A Letter to a Friend (Dispatches From the Fly on the Wall)
I am surprised you remove this particular piece of information from your otherwise consistent croon against corporate-corruption controlling critical off-shore business-governments. It seems more like a focused attack on products you have a distaste for. No, to maintain our conspiratorial conjecture, we must consider additional motives:
What might be offered in place of the pictured, generally ineffective, candy-coated chemical beans and gooey lotions; what new elixir is now available as the cure for all of our ills? There is likely some French pharma company, isn’t there, well into development of their new substitute for aspirin. The whole chaos of this particular moment isn’t even the sad, comic frenzy in the streets, an apocalyptic dress rehearsal that most of the actors don’t realize is a test for the later show. The worst part–by far the worst!–are the uproarious profiteers, whom I’d guess have always been at the bottom part of any social crisis. You know, those who stoke our fears by telling us that everything we ever used doesn’t work any longer? And now we’re made to think ourselves helpless, abandoned in a woods we’d once mastered. But–through magic!–any money you have left after glancing over the grim edge of economic collapse, can still be used to buy a brand new salve to all the conflicts you refuse to face. There’s a cure for that. It’s called numbness.

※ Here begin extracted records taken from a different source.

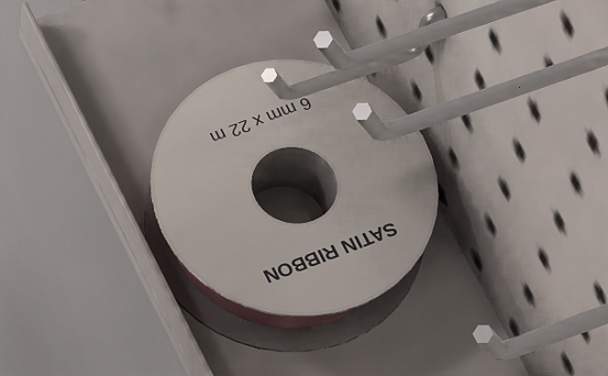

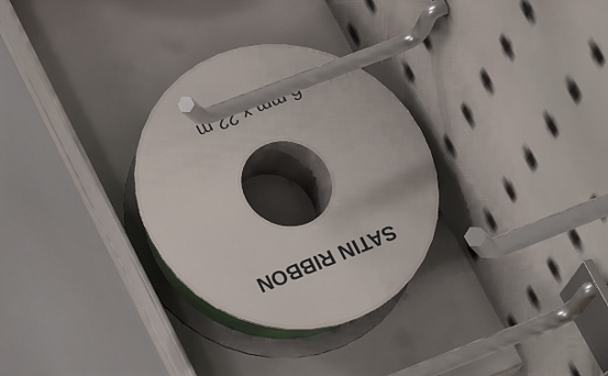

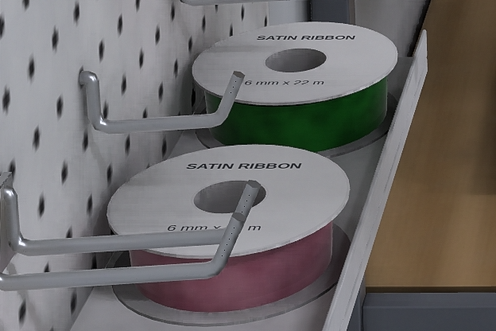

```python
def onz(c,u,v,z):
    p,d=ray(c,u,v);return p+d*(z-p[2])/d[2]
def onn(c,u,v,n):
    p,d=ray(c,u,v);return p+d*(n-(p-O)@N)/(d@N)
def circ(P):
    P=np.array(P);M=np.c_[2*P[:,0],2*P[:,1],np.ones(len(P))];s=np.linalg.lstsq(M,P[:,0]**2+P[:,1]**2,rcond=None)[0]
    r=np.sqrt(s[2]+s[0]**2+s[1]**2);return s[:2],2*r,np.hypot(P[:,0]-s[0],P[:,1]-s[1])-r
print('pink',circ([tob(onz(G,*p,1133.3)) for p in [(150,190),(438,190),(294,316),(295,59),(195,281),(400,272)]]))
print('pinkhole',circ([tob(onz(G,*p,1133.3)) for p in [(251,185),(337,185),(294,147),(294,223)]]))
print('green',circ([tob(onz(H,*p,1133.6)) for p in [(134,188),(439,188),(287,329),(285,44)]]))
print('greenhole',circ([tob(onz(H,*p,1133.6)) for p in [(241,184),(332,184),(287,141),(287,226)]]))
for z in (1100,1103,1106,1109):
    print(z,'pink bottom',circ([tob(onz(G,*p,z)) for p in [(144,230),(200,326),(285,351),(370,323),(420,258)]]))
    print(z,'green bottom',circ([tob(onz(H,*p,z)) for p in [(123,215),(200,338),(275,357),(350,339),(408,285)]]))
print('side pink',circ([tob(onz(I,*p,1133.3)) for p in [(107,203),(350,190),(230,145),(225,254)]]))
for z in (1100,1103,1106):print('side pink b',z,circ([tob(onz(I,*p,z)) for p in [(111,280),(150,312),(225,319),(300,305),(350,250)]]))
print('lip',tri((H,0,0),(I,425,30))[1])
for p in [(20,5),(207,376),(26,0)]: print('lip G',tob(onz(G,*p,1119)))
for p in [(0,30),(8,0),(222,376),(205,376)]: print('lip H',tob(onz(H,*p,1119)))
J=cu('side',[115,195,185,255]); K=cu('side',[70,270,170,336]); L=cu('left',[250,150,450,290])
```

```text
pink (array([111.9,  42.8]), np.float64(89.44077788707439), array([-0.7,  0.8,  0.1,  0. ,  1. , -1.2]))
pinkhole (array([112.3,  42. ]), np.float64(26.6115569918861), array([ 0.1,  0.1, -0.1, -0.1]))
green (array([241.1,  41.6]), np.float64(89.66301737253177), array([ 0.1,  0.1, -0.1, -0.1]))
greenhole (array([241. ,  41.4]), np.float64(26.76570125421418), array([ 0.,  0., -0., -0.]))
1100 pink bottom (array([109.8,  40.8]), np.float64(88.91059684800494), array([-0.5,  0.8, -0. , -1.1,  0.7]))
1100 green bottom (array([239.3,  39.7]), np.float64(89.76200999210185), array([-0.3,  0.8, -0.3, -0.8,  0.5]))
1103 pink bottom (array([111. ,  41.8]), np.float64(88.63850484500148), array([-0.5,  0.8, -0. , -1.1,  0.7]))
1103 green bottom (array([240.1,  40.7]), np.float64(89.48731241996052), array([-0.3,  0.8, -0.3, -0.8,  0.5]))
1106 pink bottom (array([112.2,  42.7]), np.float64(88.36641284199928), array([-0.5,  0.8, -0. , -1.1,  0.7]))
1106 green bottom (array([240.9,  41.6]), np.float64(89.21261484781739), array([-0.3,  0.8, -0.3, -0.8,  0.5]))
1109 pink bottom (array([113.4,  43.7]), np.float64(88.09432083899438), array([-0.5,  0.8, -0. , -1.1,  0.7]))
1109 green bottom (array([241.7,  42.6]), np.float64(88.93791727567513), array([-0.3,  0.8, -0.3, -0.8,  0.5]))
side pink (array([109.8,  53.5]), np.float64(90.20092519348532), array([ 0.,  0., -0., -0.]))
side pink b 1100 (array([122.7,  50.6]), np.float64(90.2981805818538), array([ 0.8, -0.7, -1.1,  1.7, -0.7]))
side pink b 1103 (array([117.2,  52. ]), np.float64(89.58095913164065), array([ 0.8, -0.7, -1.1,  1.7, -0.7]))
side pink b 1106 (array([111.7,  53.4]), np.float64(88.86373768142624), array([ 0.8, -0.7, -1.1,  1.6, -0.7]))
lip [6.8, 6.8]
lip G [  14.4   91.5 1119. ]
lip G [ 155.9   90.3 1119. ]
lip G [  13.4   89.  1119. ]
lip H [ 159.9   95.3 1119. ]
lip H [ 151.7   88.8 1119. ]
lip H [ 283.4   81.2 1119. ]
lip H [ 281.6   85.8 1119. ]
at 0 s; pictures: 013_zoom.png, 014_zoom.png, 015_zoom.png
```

The profiteers are the cockroaches of crisis, those rich and clever enough, also, to bullhorn that anyone decrying their practices is somehow an enemy of freedom. But what sort of freedom are they blaring? Individual freedom? The right to choose for yourself? The most intimate of all, conflicting personal belief? No, none of this is of interest to the profiteer. You can have any of those limited freedoms just so long as it doesn’t interfere with business. The free market, that is their political ideology. Being free to charge whatever, in whatever circumstance, and refuse to accomodate those under the range of the exorbitant costs forced onto a panicked world, survival of the fittest of the open market. This is the motive behind the profiteers, and a great many of them presently (and probably always have, in the history of our nation) reside in the white house administration, those cutthroat corporate crooks, culled from various degenerate libertarian schools of thought, that believe human existence comes secondary to individual profit.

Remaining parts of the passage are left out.